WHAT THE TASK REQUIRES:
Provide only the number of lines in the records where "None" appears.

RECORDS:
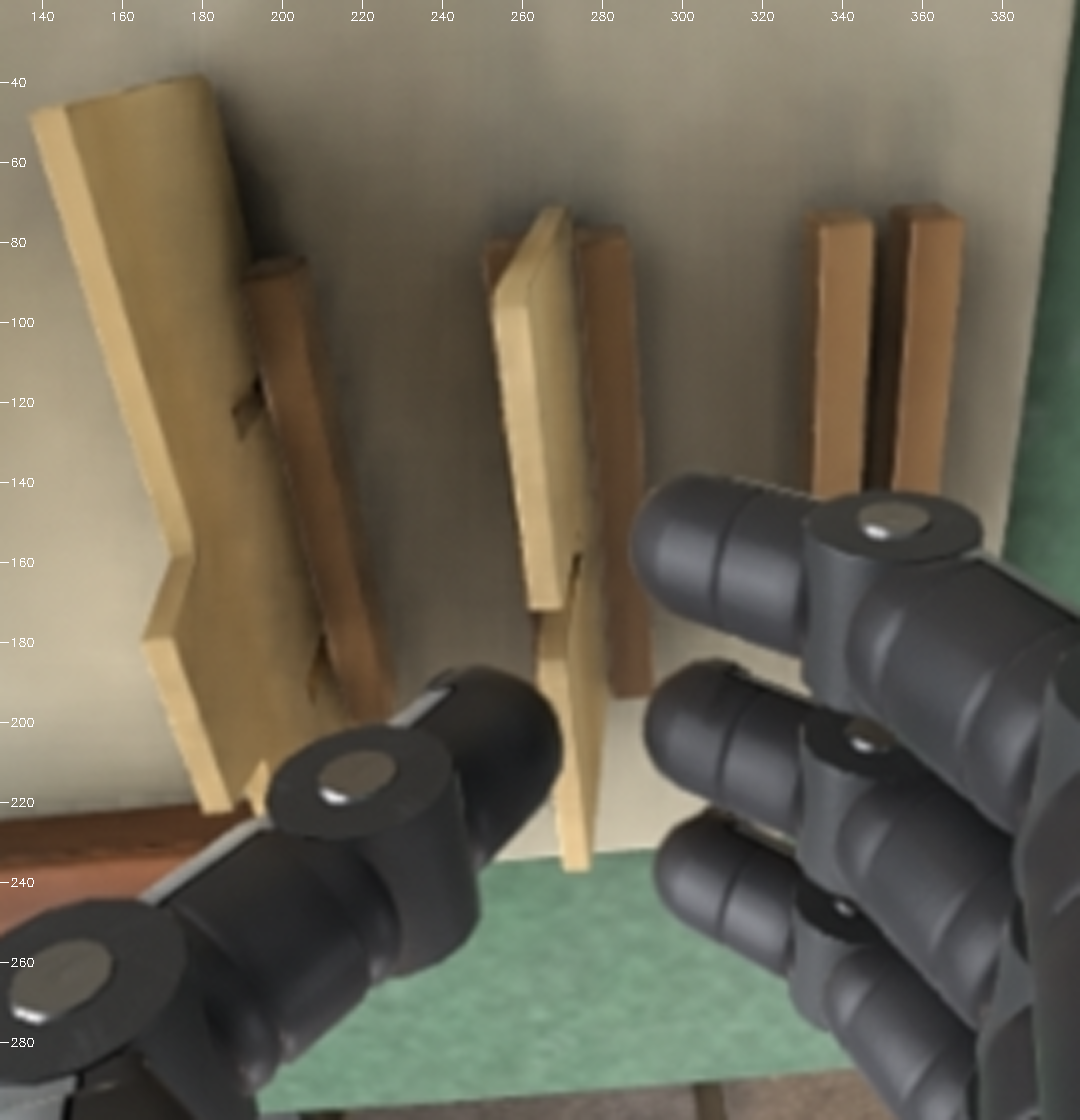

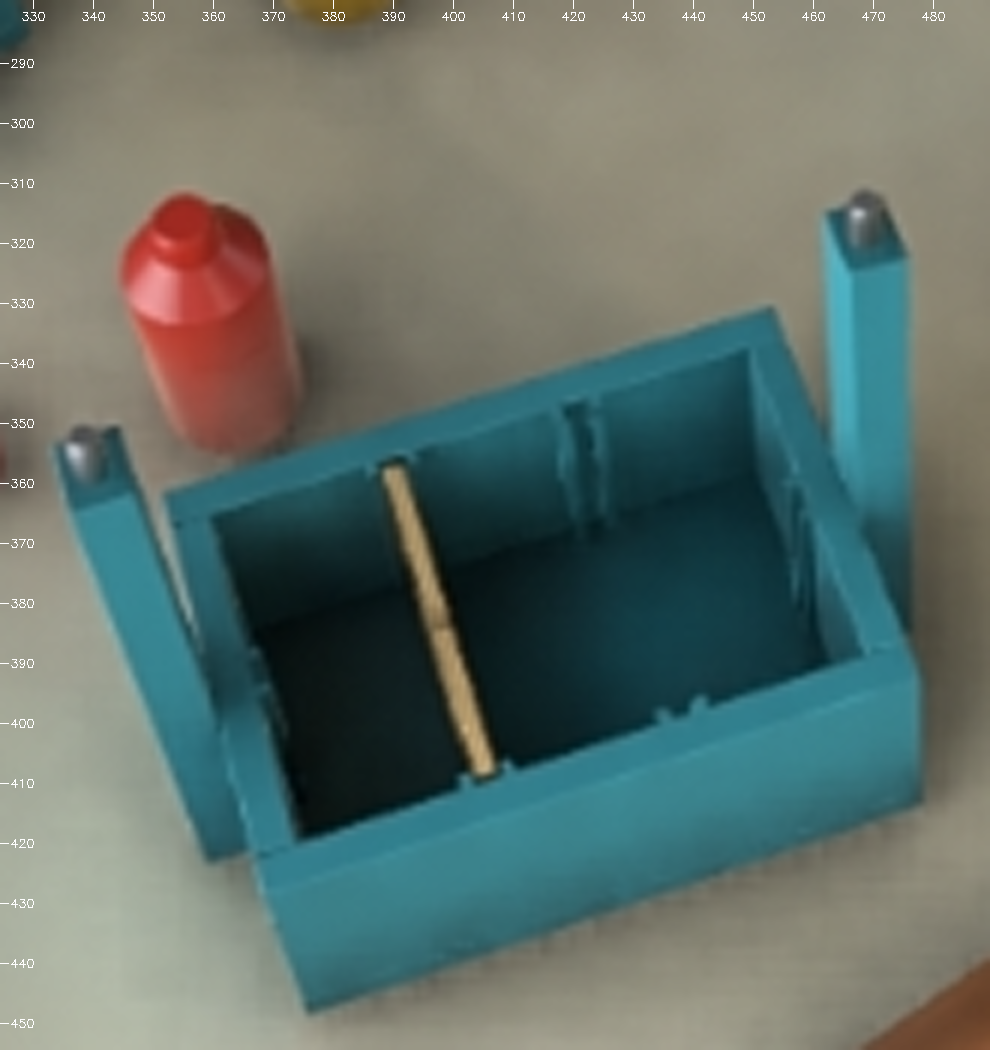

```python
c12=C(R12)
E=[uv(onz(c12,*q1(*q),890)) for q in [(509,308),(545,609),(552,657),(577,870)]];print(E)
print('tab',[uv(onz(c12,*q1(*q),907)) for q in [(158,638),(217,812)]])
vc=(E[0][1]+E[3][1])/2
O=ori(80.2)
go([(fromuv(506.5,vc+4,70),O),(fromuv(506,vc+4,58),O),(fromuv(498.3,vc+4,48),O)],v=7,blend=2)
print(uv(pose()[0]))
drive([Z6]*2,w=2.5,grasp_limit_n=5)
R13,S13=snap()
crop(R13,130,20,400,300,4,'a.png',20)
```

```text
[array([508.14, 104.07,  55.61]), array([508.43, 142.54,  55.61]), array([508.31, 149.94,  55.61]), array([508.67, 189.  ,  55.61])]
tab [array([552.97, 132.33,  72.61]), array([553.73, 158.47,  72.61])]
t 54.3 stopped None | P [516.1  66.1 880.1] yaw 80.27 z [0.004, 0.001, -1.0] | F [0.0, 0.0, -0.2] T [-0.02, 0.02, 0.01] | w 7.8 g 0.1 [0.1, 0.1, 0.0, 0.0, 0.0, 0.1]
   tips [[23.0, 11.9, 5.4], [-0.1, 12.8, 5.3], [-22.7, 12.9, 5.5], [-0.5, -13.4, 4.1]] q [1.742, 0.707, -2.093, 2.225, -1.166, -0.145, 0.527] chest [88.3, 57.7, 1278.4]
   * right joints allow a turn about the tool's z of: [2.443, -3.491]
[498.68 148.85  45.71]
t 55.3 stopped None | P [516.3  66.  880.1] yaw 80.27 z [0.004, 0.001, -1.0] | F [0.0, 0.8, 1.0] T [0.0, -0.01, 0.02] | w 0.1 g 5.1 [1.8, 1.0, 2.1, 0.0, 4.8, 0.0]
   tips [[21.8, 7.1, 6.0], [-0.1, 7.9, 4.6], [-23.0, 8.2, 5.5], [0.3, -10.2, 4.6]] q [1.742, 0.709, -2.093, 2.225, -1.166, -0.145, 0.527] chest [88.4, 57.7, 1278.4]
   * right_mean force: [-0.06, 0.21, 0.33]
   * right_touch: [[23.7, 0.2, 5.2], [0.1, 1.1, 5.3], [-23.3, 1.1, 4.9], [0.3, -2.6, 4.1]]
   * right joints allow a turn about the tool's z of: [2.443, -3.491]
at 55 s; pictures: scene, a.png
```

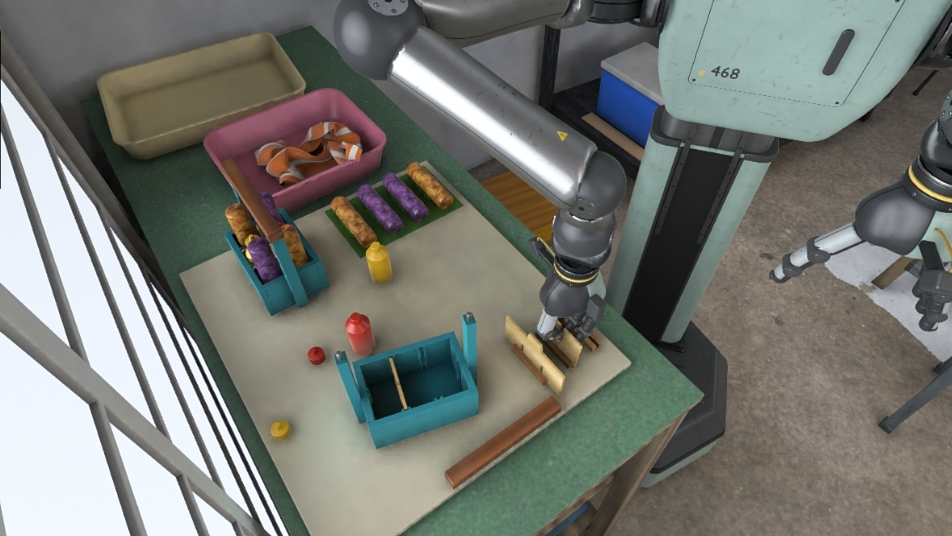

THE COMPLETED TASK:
2